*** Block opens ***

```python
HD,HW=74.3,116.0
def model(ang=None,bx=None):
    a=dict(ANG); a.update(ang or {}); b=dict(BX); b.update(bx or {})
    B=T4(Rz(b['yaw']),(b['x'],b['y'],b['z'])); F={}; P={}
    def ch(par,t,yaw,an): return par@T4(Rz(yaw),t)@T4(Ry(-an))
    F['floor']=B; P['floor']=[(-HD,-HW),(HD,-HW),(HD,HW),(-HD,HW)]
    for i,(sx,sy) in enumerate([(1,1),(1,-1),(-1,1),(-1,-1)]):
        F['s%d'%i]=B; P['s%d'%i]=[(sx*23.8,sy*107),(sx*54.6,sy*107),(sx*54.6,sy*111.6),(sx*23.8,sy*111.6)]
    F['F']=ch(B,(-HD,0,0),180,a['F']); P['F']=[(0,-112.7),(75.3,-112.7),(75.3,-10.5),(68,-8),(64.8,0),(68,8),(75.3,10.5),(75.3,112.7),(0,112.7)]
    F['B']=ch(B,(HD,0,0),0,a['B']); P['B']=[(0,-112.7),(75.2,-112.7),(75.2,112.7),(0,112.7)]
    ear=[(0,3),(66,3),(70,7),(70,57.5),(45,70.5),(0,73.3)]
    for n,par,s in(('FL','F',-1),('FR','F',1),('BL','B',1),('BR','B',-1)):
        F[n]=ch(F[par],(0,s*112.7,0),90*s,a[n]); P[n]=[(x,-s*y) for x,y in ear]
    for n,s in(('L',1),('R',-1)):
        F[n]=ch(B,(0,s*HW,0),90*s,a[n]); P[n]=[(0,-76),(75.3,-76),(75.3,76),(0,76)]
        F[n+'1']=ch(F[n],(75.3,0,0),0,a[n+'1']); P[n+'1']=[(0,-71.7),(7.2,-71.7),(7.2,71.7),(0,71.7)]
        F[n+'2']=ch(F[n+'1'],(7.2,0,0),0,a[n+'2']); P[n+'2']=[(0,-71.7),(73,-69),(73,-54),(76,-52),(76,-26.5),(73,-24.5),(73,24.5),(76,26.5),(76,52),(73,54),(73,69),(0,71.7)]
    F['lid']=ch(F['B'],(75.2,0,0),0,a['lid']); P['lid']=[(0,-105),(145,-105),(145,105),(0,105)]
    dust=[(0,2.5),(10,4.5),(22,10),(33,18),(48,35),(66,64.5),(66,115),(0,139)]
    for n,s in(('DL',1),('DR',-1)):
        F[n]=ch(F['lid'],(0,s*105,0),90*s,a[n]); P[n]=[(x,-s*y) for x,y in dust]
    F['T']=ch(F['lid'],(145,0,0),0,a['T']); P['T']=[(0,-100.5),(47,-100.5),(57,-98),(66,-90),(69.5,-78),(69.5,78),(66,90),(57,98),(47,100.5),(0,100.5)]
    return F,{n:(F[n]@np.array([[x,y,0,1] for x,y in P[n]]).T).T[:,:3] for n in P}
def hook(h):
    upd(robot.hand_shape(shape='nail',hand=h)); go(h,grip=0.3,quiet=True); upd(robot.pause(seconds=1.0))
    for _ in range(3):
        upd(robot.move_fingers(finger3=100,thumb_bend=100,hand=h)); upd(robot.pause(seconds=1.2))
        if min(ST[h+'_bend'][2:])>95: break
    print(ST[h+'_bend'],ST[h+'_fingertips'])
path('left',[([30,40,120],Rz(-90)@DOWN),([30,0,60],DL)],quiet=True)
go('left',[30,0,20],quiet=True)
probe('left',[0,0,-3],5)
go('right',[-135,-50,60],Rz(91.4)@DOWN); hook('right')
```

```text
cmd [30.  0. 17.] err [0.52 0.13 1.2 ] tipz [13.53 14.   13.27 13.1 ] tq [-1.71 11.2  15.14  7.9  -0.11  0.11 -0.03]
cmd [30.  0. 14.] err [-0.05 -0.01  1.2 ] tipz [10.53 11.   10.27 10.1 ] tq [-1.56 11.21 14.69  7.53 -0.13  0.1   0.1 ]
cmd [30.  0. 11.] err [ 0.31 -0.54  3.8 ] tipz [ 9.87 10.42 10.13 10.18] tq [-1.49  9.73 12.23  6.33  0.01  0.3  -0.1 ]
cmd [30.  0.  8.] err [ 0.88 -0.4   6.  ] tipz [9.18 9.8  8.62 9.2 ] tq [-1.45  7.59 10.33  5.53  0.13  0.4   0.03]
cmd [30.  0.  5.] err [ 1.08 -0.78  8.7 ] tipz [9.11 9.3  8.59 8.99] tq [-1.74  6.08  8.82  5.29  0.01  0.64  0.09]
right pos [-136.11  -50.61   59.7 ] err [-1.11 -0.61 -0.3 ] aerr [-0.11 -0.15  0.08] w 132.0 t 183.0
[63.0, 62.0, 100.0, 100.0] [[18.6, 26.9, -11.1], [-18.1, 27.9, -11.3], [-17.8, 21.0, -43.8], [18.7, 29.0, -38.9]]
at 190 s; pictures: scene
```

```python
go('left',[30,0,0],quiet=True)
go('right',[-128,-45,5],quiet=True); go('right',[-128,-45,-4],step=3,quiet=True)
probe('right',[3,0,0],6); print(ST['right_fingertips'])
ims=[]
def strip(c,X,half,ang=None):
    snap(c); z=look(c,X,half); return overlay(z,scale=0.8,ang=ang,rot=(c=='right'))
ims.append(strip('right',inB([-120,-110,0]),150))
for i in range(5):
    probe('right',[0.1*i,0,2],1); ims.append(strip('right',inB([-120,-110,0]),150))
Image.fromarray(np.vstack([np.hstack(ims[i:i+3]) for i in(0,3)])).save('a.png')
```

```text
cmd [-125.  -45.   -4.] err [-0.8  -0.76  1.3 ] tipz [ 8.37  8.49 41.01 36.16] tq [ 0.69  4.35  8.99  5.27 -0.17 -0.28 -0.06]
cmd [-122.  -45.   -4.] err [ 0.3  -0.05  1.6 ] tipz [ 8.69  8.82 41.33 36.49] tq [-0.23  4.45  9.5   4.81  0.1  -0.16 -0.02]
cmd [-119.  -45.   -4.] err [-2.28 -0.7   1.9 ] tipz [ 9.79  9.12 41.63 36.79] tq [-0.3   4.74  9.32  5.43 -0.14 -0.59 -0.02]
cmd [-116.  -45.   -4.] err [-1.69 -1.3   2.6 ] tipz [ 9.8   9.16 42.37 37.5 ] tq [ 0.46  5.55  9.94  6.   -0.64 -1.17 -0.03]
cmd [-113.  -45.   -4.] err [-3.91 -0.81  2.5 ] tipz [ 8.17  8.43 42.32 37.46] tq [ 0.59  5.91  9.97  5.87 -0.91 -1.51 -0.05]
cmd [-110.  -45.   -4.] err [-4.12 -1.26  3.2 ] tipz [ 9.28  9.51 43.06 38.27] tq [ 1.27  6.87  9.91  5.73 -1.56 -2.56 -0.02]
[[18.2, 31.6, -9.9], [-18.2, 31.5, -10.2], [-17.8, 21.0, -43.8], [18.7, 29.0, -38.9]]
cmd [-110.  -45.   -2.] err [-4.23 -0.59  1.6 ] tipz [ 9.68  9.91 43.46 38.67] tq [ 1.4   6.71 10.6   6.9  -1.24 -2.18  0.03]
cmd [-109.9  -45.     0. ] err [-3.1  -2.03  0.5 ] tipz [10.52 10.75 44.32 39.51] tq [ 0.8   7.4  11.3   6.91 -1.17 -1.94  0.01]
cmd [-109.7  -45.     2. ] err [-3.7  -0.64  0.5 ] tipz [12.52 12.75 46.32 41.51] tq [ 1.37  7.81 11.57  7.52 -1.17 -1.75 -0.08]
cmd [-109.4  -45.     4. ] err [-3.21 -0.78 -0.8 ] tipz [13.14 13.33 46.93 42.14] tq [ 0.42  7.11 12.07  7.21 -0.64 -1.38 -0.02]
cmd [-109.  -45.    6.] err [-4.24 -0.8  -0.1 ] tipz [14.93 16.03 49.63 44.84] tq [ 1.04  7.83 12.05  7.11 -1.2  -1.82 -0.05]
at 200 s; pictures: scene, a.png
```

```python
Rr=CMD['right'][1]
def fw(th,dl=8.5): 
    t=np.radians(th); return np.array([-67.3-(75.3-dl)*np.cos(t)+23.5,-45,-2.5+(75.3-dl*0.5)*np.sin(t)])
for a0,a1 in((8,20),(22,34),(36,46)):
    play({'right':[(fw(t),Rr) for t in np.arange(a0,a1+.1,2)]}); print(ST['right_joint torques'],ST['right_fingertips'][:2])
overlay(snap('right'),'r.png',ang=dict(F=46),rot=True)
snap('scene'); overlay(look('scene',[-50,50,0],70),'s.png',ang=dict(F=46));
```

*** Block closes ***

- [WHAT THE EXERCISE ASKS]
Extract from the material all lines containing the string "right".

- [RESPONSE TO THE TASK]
go('right',[-135,-50,60],Rz(91.4)@DOWN); hook('right')
right pos [-136.11  -50.61   59.7 ] err [-1.11 -0.61 -0.3 ] aerr [-0.11 -0.15  0.08] w 132.0 t 183.0
go('right',[-128,-45,5],quiet=True); go('right',[-128,-45,-4],step=3,quiet=True)
probe('right',[3,0,0],6); print(ST['right_fingertips'])
    snap(c); z=look(c,X,half); return overlay(z,scale=0.8,ang=ang,rot=(c=='right'))
ims.append(strip('right',inB([-120,-110,0]),150))
    probe('right',[0.1*i,0,2],1); ims.append(strip('right',inB([-120,-110,0]),150))
Rr=CMD['right'][1]
    play({'right':[(fw(t),Rr) for t in np.arange(a0,a1+.1,2)]}); print(ST['right_joint torques'],ST['right_fingertips'][:2])
overlay(snap('right'),'r.png',ang=dict(F=46),rot=True)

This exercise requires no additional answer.